Problems of late pregnancy

Abdominal wall hernias or prepubic tendon ruptures

In late pregnancy the body wall is occasionally weakened by the combined weight of the foetus plus the membranes and placental fluids to the extent that it can tear. The muscle itself may tear or the prepubic tendon, which attaches them to the front of the pelvis. The signs include an area of oedema (swelling) up to 10-15cm thick extending along the ventral midline in front of the udder. The mare is often uncomfortable; she may show signs of colic and resent the area being touched. The udder may appear to have moved forwards.

The treatment is restricted exercise and non-steroidal anti-inflammatory drugs. A well-padded abdominal support bandage may be applied. Some mares are able to foal unassisted, but the abdominal wall is often too weak to push the foal out. An assisted delivery or caesarean section is likely to be required, so the birth should be supervised. It may be possible to repair the defect surgically, but this can very difficult. Further pregnancy puts the welfare of the mare at risk.

Early lactation (running milk)

Mares that run milk earlier than 2 weeks prior to foaling are classed as at risk. If this is observed a vet should be contacted immediately for further advice.

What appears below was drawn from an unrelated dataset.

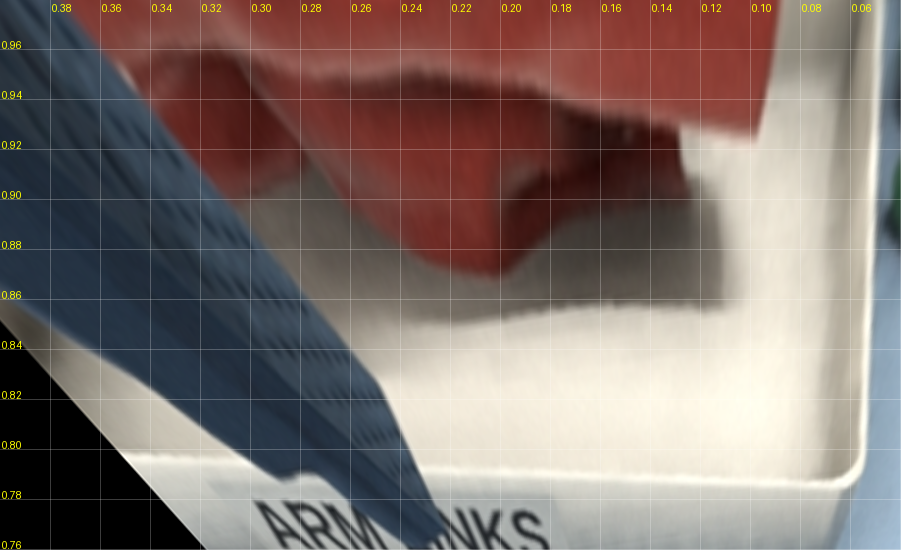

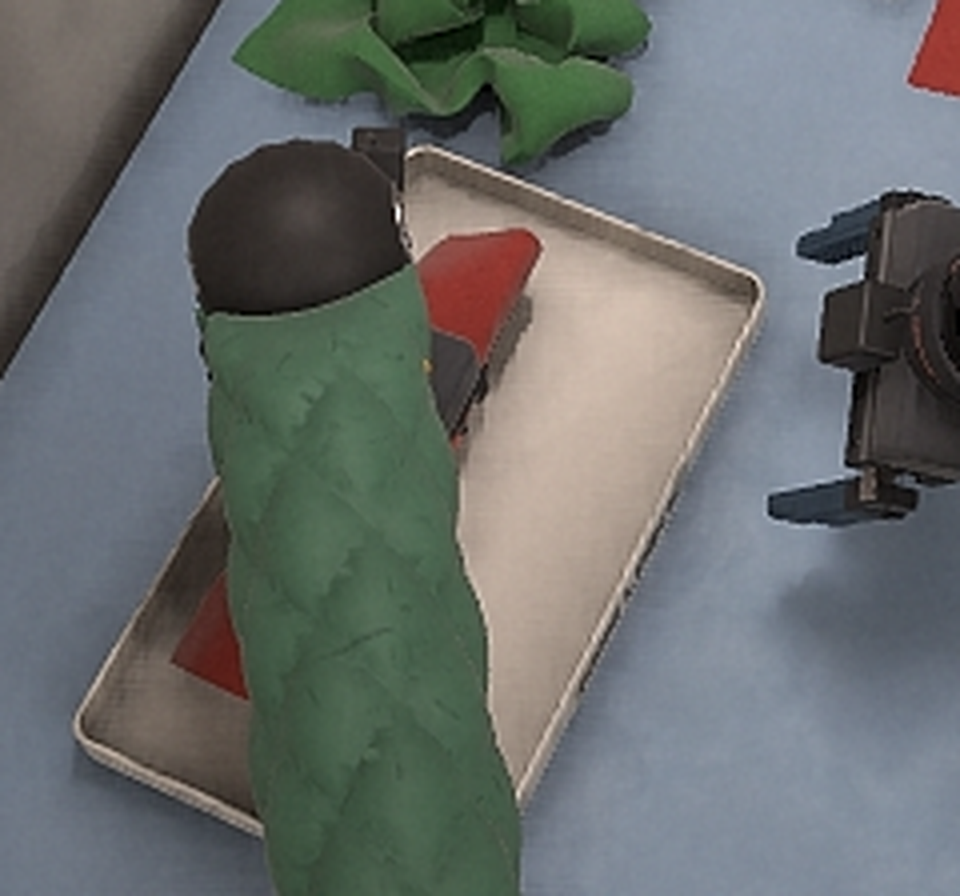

Premature lactation can be associated with impending abortion or placentitis and so the mare should be checked by the vet who may decide to examine the foal and placenta by ultrasonography. Measuring the combined thickness of the utero-placenta can identify a placentitis.  We can also measure the foals heart rate can determine whether the foal is distressed.

A more common complication of premature lactation is the loss of colostrum, which is vital for passive transfer of antibodies to the foal. During the first 12 hrs of life, the foal will absorb antibodies from the mare’s colostrum, which will provide active immunity against infections as the foal matures. Loss of this colostrum can be severely detrimental to the foal.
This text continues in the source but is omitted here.